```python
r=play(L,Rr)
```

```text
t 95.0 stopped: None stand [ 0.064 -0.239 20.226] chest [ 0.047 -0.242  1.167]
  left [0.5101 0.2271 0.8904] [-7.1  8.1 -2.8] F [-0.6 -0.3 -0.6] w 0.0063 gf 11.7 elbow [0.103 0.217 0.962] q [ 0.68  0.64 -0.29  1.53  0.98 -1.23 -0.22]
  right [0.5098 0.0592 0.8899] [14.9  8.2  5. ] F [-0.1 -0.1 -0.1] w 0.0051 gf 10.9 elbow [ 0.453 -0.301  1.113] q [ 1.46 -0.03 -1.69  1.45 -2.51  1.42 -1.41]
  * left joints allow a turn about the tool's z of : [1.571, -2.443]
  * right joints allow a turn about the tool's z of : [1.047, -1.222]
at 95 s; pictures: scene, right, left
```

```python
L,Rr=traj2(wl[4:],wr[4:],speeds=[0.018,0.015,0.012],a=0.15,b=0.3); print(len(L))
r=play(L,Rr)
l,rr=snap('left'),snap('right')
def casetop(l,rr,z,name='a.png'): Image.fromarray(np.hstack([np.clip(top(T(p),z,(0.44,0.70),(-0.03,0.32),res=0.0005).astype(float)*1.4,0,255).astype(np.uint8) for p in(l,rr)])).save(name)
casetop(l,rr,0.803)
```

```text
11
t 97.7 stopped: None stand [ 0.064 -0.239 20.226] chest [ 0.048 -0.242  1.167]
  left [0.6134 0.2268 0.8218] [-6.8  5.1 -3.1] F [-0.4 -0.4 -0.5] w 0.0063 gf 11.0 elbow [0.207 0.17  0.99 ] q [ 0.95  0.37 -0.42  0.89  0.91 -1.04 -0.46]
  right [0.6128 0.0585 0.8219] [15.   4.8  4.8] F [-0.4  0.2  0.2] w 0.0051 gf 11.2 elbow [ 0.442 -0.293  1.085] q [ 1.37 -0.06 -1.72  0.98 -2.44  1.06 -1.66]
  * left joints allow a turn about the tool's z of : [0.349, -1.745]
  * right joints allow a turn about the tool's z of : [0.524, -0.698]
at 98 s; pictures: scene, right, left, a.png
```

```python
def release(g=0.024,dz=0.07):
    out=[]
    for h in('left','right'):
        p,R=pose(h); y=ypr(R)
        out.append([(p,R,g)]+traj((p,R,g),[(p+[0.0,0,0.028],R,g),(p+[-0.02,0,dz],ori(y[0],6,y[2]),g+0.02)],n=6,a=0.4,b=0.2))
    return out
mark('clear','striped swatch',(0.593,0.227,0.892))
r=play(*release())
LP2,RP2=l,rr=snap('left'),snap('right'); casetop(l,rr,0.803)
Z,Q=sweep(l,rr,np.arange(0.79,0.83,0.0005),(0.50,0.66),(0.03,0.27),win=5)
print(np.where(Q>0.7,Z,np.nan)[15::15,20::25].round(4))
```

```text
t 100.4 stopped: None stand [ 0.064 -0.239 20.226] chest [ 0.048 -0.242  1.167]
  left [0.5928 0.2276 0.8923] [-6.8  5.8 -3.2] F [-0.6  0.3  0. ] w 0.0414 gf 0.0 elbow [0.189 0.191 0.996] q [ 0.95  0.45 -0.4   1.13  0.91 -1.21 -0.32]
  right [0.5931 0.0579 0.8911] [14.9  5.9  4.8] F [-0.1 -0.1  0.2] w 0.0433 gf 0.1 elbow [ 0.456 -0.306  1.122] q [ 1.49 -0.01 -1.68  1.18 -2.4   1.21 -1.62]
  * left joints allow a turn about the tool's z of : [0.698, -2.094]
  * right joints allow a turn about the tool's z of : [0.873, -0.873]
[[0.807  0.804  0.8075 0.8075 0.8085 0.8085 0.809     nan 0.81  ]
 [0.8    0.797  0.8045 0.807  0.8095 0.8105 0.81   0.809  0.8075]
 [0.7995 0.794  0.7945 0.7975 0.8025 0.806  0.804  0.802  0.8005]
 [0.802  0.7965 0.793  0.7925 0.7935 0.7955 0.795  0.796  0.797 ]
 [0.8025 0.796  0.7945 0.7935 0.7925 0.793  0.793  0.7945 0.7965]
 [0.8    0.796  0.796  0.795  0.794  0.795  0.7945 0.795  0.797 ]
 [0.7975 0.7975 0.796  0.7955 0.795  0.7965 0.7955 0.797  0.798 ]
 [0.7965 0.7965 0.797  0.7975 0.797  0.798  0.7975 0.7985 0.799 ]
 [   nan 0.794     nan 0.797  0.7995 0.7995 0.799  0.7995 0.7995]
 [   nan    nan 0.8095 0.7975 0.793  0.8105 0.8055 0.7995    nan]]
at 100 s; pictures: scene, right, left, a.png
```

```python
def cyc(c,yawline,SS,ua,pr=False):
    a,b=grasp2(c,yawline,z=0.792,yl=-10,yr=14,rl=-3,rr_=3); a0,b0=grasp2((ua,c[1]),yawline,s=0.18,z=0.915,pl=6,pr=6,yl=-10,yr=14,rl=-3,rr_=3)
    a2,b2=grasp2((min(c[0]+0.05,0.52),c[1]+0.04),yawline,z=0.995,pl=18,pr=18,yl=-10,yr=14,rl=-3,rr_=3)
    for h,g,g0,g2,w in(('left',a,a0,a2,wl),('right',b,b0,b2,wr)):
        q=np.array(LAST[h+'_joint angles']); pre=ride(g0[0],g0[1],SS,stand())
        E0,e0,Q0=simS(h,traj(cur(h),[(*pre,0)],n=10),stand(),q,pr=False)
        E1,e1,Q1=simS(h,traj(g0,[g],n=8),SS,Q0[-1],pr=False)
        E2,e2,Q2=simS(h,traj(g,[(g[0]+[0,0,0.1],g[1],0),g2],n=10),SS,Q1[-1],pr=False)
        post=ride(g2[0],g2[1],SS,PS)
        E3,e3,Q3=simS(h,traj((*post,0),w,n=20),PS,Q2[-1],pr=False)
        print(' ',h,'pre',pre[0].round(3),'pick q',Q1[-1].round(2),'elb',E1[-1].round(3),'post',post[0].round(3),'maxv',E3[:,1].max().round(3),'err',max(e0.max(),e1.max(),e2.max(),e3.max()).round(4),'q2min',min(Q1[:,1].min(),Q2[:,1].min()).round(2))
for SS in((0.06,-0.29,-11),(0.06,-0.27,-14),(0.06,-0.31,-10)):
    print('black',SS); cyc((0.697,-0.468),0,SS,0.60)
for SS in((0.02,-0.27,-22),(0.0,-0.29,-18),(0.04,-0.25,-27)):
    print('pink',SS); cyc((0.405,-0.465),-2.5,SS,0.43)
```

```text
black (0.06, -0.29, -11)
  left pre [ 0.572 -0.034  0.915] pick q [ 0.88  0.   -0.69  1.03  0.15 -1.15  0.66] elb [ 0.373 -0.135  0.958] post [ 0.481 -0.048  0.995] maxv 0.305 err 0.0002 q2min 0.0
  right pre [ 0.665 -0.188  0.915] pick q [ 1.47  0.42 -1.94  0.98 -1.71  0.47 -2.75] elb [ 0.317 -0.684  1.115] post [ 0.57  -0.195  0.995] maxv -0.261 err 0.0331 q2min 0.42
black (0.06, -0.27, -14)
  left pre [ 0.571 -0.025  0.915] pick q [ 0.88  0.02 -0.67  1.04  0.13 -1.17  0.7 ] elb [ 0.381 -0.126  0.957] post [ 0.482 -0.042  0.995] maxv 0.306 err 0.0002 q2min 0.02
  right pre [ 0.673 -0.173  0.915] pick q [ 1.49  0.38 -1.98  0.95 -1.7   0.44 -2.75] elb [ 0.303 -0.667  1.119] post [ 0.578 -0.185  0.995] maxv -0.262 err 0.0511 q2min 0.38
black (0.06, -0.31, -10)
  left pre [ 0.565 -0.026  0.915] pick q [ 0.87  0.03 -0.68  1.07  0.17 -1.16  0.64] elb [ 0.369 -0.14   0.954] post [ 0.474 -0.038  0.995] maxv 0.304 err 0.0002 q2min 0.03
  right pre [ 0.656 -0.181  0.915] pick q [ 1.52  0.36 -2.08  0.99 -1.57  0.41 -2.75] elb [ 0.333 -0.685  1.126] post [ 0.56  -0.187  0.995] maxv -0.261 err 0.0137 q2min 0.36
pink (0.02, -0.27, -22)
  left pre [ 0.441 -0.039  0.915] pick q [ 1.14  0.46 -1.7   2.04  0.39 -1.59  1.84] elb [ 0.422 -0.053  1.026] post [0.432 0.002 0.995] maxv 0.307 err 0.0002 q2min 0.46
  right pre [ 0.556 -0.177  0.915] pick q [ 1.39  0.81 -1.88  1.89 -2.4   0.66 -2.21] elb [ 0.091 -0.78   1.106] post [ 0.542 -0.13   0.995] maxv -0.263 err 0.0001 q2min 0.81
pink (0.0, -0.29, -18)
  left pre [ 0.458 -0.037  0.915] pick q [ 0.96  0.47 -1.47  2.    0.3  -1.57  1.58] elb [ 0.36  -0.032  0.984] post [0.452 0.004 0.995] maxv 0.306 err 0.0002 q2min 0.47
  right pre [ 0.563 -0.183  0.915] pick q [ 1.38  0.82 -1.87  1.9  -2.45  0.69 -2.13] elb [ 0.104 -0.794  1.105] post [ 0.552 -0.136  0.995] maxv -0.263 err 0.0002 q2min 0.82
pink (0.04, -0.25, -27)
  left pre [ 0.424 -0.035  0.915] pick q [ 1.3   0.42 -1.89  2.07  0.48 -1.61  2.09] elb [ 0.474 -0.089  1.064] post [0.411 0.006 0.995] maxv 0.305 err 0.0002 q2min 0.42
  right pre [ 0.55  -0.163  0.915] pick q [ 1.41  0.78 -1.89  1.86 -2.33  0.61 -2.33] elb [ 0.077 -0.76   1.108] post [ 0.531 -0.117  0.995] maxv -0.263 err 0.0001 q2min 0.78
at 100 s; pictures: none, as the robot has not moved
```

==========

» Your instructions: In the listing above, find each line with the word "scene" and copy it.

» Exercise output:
at 95 s; pictures: scene, right, left
at 98 s; pictures: scene, right, left, a.png
at 100 s; pictures: scene, right, left, a.png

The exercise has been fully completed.